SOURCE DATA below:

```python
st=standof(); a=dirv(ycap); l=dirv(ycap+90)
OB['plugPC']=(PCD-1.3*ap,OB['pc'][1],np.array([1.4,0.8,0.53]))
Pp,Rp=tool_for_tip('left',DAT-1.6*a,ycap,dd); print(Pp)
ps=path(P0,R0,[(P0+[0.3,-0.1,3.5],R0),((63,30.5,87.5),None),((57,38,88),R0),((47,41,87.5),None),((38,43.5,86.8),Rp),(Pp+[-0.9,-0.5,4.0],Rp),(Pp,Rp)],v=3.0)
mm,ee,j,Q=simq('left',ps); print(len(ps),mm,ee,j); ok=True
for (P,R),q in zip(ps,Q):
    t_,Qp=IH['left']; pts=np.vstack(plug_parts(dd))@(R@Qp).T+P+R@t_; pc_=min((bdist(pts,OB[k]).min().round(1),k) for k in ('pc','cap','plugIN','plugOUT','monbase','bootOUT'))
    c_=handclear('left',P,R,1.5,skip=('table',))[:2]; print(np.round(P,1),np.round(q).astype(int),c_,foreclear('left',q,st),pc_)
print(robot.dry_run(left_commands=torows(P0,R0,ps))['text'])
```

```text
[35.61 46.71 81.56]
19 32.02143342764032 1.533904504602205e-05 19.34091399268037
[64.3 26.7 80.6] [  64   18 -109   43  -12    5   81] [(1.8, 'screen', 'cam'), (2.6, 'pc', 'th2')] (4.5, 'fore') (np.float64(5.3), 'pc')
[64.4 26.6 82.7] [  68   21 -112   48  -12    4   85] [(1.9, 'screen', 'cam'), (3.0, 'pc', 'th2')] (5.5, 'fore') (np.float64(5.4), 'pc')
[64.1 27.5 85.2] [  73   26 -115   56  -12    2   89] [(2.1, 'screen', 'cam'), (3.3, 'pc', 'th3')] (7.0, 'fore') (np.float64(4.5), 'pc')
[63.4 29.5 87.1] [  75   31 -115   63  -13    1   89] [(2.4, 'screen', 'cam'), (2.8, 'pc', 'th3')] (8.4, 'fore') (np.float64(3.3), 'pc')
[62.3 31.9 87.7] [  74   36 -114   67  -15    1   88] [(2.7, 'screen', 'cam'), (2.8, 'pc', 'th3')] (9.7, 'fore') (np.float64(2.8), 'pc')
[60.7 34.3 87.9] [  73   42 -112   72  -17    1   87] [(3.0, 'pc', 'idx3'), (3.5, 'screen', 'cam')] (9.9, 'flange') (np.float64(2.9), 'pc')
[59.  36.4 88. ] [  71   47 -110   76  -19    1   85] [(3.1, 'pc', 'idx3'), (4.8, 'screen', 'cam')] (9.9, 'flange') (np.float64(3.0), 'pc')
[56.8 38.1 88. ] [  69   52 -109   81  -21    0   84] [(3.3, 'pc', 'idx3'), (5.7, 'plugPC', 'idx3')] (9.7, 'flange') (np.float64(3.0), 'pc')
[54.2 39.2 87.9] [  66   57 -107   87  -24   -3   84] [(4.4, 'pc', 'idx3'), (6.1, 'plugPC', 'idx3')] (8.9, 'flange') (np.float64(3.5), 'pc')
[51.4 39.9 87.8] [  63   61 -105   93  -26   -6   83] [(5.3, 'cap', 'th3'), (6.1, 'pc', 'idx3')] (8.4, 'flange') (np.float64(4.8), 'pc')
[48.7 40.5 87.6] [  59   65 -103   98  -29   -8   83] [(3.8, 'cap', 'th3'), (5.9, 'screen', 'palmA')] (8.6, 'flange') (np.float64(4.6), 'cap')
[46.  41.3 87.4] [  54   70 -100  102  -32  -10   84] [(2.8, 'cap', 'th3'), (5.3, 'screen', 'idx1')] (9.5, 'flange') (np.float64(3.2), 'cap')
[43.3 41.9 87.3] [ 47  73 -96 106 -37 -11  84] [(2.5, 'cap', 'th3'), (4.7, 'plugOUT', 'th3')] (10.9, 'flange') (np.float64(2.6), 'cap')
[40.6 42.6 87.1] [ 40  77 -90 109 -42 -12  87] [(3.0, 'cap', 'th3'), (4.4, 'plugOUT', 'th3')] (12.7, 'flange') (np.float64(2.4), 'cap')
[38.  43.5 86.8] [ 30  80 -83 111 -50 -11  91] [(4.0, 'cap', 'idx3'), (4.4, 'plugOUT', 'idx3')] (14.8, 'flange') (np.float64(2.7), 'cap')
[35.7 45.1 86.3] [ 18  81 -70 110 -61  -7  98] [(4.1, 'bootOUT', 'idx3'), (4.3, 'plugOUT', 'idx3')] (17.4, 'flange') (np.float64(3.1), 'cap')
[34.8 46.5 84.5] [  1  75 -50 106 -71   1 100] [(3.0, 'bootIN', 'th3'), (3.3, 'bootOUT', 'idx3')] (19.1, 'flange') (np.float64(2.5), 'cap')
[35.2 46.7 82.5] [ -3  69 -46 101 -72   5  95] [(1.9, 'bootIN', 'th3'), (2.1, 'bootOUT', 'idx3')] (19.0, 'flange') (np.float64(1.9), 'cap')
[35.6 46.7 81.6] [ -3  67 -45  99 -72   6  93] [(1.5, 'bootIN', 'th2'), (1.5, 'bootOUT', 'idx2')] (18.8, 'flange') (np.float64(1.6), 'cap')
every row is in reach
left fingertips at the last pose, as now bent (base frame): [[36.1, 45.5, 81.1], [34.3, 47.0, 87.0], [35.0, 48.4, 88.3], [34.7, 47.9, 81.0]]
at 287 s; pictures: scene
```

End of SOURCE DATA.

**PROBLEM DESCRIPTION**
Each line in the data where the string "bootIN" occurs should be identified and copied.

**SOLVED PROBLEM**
[34.8 46.5 84.5] [  1  75 -50 106 -71   1 100] [(3.0, 'bootIN', 'th3'), (3.3, 'bootOUT', 'idx3')] (19.1, 'flange') (np.float64(2.5), 'cap')
[35.2 46.7 82.5] [ -3  69 -46 101 -72   5  95] [(1.9, 'bootIN', 'th3'), (2.1, 'bootOUT', 'idx3')] (19.0, 'flange') (np.float64(1.9), 'cap')
[35.6 46.7 81.6] [ -3  67 -45  99 -72   6  93] [(1.5, 'bootIN', 'th2'), (1.5, 'bootOUT', 'idx2')] (18.8, 'flange') (np.float64(1.6), 'cap')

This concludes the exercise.